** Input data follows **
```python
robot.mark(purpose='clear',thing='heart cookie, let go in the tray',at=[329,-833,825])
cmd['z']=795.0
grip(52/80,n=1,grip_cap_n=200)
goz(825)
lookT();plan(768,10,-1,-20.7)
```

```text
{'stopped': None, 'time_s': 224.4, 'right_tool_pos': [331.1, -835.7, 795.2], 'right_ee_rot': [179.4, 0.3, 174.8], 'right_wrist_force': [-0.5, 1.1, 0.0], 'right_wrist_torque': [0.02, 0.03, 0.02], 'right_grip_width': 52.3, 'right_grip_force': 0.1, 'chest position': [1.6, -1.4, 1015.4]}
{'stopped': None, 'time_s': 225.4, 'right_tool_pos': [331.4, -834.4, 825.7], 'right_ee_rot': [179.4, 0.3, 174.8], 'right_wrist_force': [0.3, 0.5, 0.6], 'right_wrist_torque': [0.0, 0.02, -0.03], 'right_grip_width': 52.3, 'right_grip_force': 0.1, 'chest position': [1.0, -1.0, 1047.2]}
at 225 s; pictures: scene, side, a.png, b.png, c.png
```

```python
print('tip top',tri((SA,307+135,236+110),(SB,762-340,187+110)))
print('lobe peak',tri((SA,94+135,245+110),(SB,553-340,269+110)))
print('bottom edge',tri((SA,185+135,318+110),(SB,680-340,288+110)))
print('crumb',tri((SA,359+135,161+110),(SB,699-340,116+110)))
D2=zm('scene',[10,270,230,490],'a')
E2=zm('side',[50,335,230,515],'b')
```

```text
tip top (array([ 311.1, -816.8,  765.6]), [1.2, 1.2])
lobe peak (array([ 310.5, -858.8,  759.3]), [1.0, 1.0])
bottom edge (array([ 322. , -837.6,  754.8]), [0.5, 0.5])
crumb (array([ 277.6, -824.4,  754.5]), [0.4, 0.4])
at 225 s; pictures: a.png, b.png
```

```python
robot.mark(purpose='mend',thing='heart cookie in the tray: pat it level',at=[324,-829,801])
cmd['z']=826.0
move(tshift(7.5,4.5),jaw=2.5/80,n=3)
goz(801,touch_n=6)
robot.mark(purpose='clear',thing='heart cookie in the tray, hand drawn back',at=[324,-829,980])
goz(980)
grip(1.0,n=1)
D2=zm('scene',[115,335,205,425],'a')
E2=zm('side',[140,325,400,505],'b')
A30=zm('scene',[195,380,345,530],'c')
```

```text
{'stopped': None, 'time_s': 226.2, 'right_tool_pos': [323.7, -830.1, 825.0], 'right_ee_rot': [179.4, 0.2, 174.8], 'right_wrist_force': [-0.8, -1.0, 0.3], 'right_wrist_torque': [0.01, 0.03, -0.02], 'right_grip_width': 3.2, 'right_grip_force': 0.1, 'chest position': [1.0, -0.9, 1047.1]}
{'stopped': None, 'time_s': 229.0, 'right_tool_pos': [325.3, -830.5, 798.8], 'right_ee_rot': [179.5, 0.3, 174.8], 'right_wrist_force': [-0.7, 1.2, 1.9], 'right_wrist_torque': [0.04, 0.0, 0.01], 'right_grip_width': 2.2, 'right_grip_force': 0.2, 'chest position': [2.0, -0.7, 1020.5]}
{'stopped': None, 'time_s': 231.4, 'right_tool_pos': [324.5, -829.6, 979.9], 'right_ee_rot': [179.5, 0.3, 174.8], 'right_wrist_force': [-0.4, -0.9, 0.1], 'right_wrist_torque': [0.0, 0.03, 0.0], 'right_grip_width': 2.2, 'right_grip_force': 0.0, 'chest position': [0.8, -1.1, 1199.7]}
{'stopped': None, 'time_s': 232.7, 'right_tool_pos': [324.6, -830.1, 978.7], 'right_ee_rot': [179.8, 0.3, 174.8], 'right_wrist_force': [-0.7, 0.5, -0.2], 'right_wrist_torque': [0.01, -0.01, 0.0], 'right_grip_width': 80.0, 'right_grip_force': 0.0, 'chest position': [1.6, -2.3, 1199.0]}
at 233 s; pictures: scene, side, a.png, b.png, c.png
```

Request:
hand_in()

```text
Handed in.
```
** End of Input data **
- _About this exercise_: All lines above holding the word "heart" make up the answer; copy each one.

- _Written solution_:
robot.mark(purpose='clear',thing='heart cookie, let go in the tray',at=[329,-833,825])
robot.mark(purpose='mend',thing='heart cookie in the tray: pat it level',at=[324,-829,801])
robot.mark(purpose='clear',thing='heart cookie in the tray, hand drawn back',at=[324,-829,980])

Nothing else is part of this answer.